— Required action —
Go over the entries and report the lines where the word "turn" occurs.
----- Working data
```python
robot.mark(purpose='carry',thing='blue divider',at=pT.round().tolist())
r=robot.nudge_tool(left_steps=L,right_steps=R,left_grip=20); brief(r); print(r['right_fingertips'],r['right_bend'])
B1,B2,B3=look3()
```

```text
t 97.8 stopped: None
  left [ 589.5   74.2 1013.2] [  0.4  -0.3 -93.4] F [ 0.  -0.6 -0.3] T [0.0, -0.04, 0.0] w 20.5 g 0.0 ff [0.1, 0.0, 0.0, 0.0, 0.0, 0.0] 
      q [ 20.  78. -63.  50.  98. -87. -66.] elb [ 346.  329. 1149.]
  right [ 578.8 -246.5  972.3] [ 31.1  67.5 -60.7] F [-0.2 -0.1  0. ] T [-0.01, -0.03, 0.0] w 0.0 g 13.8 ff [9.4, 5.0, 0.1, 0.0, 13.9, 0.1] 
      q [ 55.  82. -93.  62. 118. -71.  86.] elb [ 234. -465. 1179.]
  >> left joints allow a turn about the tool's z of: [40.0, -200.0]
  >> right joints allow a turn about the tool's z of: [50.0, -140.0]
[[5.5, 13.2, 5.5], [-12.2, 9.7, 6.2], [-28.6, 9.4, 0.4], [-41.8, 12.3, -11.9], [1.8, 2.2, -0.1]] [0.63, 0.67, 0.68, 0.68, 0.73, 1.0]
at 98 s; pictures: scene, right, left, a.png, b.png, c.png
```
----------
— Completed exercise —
  >> left joints allow a turn about the tool's z of: [40.0, -200.0]
  >> right joints allow a turn about the tool's z of: [50.0, -140.0]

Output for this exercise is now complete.